While air quality has improved in the U.S. since the inception of the Clean
Air Act in 1970, by the EPA’s own count 88 million Americans still live in
areas with unsafe levels of soot pollution.
In our own recent survey of state environmental agencies, we found that
fine particle levels exceeded national air quality standards for soot in nearly
half the states, including Pennsylvania.
In fact, in 2004, Pennsylvania ranked 2nd in the
nation for the worst annual soot pollution, with Pittsburgh and Philadelphia ranking 2nd and 16th
respectively for the worst annual soot pollution among major metropolitan
areas. What this means is that these areas
were polluted year round, with sensitive groups such as senior citizens,
children with asthma, and people with heart and lung disease suffering the
most.
Incredibly, despite the
magnitude of the health risks from fine particles, we had no national air
quality standards for fine particle soot pollution until 1997. Today, we are still operating under the same
annual and daily standards that the EPA adopted then, standards intended to
establish how much soot is safe to breathe on a regular basis and on any one given
day.
Unfortunately, the levels at
which both the annual and daily standards were set are far too weak to protect
public health. Numerous studies have
shown that fine particle exposure, whether long-term or short-term, has
devastating health effects even at levels well below the current standards.
And the more we learn about the health effects of soot, the more we
realize the severity of the threat. For
instance, a major study published just last November found that the chronic
health effects of fine particles are 2-3 times greater than previously believed
and that for each increase of 10 micrograms per cubic meter of fine particles
in the air, the risk of death from any
cause rose by 11-17 percent.
Such knowledge demands
action. And so does the law. Under the Clean Air Act, the EPA must set air
quality standards to protect public health, including the health of sensitive groups,
with an adequate margin of safety.
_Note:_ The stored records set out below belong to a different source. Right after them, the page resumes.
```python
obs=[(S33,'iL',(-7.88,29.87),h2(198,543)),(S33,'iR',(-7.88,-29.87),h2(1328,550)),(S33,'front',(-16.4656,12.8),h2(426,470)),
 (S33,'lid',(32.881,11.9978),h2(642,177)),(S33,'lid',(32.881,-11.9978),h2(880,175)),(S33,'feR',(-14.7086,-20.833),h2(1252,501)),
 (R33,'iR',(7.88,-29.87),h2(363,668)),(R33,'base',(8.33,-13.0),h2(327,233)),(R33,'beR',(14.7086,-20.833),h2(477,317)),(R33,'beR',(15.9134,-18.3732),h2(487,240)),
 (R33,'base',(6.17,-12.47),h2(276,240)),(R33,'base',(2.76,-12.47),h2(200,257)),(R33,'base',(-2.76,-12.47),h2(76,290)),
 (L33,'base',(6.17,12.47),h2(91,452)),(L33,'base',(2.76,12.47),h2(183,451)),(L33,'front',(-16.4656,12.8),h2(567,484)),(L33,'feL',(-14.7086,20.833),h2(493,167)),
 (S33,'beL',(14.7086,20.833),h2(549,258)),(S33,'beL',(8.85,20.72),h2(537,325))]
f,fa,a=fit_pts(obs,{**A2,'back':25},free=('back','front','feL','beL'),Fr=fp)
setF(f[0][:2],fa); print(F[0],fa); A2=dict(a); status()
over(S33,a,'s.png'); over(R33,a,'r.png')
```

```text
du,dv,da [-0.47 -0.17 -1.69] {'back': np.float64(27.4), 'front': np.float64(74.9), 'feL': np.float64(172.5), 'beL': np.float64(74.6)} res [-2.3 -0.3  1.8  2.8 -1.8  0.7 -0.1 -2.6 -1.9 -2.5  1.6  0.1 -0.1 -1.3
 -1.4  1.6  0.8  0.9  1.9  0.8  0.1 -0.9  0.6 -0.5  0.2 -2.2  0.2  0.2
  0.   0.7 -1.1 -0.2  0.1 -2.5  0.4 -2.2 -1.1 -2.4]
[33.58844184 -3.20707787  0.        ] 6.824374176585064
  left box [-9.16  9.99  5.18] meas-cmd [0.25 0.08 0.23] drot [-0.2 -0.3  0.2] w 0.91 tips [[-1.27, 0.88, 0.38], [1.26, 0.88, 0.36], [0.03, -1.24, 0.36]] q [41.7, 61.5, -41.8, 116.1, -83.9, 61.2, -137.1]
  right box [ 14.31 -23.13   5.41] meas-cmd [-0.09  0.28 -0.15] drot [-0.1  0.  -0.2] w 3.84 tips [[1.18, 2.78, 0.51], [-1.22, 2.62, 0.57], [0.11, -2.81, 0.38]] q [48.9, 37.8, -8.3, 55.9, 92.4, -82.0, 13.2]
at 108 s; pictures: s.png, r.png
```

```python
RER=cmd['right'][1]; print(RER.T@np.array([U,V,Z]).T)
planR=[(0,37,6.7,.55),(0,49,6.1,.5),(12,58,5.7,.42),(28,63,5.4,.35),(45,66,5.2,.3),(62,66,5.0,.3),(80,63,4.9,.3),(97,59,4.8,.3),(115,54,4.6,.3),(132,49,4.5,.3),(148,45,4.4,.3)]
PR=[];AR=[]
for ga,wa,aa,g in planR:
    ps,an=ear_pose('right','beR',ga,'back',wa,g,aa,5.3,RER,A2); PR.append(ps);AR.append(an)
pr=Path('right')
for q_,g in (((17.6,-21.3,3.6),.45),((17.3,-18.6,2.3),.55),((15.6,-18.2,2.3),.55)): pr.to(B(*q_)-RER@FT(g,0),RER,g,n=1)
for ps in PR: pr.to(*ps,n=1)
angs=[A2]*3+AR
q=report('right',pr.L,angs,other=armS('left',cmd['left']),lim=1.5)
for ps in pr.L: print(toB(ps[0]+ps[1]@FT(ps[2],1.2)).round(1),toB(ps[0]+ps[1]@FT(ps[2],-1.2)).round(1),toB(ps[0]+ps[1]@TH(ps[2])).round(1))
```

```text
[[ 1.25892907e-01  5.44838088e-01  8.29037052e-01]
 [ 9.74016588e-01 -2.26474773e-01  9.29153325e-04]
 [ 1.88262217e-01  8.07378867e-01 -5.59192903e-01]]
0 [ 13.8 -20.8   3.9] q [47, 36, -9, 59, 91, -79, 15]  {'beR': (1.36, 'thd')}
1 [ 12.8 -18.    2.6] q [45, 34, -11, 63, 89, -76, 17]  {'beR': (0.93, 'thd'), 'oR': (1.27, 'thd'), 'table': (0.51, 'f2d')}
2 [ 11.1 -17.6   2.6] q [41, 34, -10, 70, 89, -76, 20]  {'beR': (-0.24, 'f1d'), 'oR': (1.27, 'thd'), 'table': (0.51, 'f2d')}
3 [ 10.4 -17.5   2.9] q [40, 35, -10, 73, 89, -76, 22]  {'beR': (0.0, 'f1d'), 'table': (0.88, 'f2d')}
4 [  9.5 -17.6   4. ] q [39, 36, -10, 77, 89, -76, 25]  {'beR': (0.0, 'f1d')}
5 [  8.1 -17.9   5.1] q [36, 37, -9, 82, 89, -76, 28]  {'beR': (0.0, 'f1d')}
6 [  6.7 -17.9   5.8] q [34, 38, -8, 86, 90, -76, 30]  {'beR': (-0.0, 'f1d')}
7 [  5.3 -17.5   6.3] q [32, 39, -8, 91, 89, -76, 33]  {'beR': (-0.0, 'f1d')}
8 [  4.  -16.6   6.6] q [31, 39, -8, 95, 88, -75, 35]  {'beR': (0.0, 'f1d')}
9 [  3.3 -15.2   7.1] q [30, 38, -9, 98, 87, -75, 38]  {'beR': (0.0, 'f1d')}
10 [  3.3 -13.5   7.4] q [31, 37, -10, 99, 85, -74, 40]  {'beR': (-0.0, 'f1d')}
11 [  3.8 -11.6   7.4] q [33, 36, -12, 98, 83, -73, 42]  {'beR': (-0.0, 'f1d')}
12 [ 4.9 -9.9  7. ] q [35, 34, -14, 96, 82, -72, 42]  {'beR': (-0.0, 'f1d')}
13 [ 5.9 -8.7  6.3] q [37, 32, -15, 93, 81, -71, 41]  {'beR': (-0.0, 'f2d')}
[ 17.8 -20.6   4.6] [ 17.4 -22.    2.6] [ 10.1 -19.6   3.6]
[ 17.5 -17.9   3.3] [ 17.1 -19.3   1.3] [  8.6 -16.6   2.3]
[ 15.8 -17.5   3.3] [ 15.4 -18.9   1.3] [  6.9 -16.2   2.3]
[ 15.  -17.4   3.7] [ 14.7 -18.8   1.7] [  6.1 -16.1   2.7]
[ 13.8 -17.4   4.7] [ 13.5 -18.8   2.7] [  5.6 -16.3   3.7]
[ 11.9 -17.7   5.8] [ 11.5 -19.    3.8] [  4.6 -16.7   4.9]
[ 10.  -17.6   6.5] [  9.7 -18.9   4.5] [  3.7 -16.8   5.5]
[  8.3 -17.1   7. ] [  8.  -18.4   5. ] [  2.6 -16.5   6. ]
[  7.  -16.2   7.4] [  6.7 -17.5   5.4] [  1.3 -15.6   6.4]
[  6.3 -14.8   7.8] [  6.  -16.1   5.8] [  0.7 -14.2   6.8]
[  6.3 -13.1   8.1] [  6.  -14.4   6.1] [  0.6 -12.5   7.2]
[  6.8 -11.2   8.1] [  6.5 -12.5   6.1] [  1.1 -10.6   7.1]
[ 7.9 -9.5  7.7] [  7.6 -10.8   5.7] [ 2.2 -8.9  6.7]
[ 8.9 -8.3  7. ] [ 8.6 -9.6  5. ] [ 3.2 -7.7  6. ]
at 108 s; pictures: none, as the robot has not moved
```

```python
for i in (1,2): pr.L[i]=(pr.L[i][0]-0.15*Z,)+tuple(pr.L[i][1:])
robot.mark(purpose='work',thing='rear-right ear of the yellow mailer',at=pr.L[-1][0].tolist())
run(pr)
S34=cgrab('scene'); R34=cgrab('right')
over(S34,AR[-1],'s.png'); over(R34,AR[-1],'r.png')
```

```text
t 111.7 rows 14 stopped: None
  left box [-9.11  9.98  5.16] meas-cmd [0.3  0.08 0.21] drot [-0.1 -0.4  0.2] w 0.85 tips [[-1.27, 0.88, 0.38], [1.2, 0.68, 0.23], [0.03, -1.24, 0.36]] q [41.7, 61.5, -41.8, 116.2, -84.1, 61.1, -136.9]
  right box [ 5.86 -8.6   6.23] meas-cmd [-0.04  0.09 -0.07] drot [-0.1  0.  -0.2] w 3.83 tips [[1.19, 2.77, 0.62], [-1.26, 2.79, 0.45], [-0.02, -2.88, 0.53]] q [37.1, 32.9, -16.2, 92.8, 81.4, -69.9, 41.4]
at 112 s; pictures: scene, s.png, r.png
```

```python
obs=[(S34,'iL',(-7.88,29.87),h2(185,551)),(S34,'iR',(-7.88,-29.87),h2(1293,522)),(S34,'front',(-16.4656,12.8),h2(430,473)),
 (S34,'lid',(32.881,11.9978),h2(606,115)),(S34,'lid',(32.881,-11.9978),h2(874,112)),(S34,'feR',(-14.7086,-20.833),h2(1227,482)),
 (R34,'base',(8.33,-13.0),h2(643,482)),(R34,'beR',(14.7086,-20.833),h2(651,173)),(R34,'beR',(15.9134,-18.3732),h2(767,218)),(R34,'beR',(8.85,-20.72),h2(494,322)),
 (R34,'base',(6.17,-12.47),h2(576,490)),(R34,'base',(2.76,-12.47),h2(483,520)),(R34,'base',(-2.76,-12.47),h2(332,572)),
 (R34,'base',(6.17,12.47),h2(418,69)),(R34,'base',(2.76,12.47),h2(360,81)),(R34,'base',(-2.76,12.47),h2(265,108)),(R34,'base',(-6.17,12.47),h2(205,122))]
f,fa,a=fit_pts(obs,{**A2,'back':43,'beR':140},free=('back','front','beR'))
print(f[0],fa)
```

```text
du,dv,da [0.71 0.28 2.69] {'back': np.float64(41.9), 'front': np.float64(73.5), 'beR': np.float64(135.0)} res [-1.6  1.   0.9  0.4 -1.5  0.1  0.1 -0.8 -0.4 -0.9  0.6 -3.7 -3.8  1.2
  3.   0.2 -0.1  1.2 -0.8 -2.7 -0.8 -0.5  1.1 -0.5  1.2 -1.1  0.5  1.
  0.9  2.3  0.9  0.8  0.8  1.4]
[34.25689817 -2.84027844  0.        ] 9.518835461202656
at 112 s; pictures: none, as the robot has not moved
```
The
agency must also review air quality standards every five years to ensure that
they reflect the latest scientific knowledge and update the standards as
needed.
Last year, both the EPA’s staff
scientists and the Clean Air Scientific Advisory Committee, the
administration’s independent science advisors on air pollution issues, concluded
that the current fine particle standards are too weak to protect public
health. As a result, they recommended
that the administration strengthen the standards. The medical and scientific communities both
endorsed the strongest standards within the EPA’s recommended ranges: 12
micrograms per cubic meter for the annual standard and 25 micrograms per cubic
meter for the daily standard.
Regrettably, despite having
acknowledged that soot pollution is our “most pressing air quality problem,”
the administration has chosen to disregard the advice of its own scientific
advisors. In the face of overwhelming
evidence of the harmful effects of fine particles, it has proposed no change
whatsoever to the annual standard and only a limited reduction in the daily
standard—a reduction that will have little impact on public health. In short, it has opted to largely maintain
the status quo, under pressure from power companies and other influential special
interests and at the expense of public health.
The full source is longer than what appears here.